Launchpad Damaged During Saturday’s Shuttle Launch

Debris falls into the water following Discovery’s launch on Saturday. Images from CBS Space Place.

The launchpad at Kennedy Space Center was damaged during Saturday’s space shuttle launch. Pictures taken during Discovery’s launch show debris raining down into the waterway just behind launchpad 39A. Additional images show debris that appears to be broken concrete littering a nearby road as well as damaged and buckled concrete on one side of the launchpad. CBS News’ Bill Harwood reported that the damage to the pad occured on the north side of the “flame trench” wall. The trench is used to divert exhaust from the shuttle’s solid rocket boosters.

The damage is “unusual,” Harwood quoted NASA spokesman Bill Johnson, who verified the damage was serious and tomorrow (Monday) a full report on the incident will be issued. Harwood also reported that a NASA manager said part of the pad’s base was repaired following a previous launch, but possibly something was either missed or not repaired correctly.

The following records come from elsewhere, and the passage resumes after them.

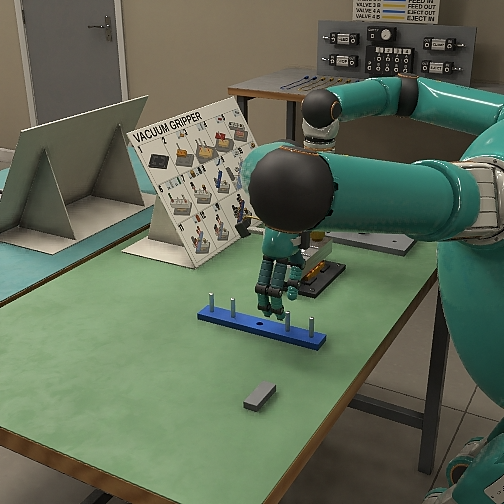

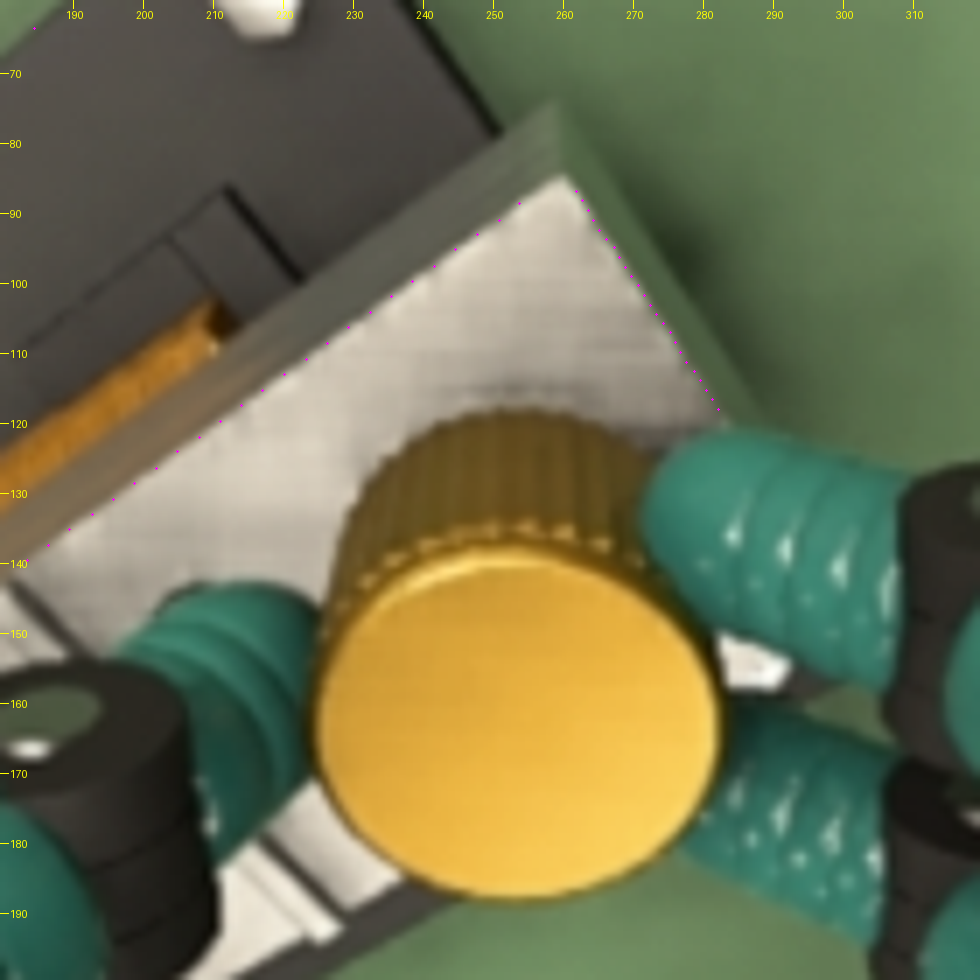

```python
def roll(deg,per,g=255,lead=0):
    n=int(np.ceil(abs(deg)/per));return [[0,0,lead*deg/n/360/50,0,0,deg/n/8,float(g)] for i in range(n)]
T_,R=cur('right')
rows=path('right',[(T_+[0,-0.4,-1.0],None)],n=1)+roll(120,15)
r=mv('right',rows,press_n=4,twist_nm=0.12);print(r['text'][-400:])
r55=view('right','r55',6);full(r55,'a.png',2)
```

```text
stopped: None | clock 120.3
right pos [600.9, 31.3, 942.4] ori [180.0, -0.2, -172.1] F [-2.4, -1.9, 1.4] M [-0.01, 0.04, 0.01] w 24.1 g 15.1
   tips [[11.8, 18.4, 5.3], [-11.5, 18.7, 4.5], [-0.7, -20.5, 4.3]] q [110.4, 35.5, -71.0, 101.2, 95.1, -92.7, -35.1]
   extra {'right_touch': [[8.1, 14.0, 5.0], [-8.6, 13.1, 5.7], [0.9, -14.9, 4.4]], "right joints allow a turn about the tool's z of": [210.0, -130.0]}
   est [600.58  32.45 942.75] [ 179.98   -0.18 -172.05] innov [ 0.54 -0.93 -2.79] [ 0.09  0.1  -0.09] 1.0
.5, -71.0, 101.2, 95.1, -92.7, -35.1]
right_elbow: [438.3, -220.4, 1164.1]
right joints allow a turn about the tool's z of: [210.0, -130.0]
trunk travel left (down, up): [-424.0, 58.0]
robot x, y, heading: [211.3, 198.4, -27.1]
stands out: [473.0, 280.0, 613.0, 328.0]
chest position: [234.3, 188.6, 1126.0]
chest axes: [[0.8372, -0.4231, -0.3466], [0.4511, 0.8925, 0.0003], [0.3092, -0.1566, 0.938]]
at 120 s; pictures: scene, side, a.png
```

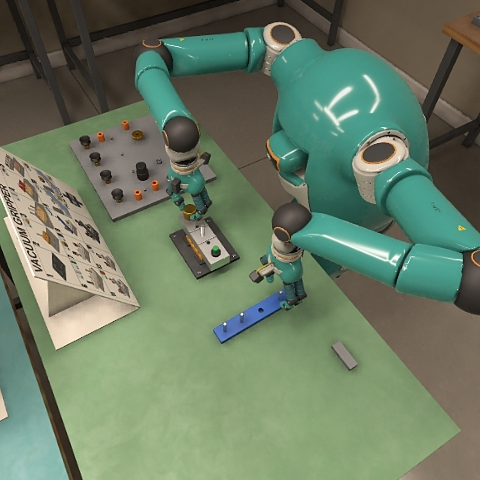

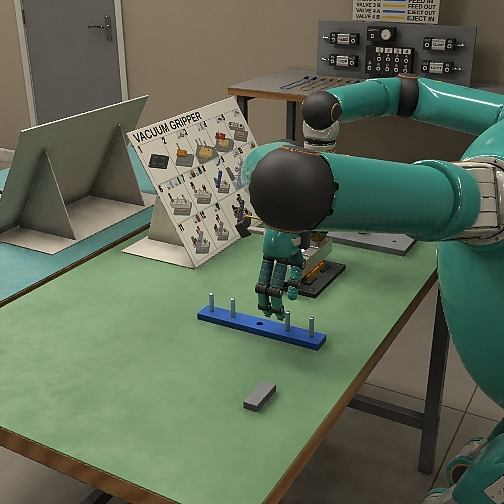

The debris appears to come from the lauchpad itself, and not the shuttle. And whether any of the debris hit the shuttle is currently unknown. The astronauts on board Discovery have not yet been able to conduct the usual inspection of the shuttle nose cap and wing leading edge panels because the 50-foot-long boom equipped with laser scanners and high-resolution cameras was unable to fit into the shuttle’s payload bay due to the large size of the Japanese Kibo laboratory that Discovery is bringing to the International Space Station. The last shuttle crew left the orbiter boom sensor system at the ISS, and the crew of Discovery will retrieve it while docked to the station. ISS crew members will take high resolution pictures of the shuttle as it approaches the station on Monday. Docking is scheduled about 2 pm EDT.

Both launchpads at KSC, 39A and 39B were originally built for the Apollo spacecraft/Saturn rockets and were modified for the space shuttles. During launches the pads must withstand both high heat and extreme pressure.

Original News Source: CBS Space Place

6 Replies to “Launchpad Damaged During Saturday’s Shuttle Launch”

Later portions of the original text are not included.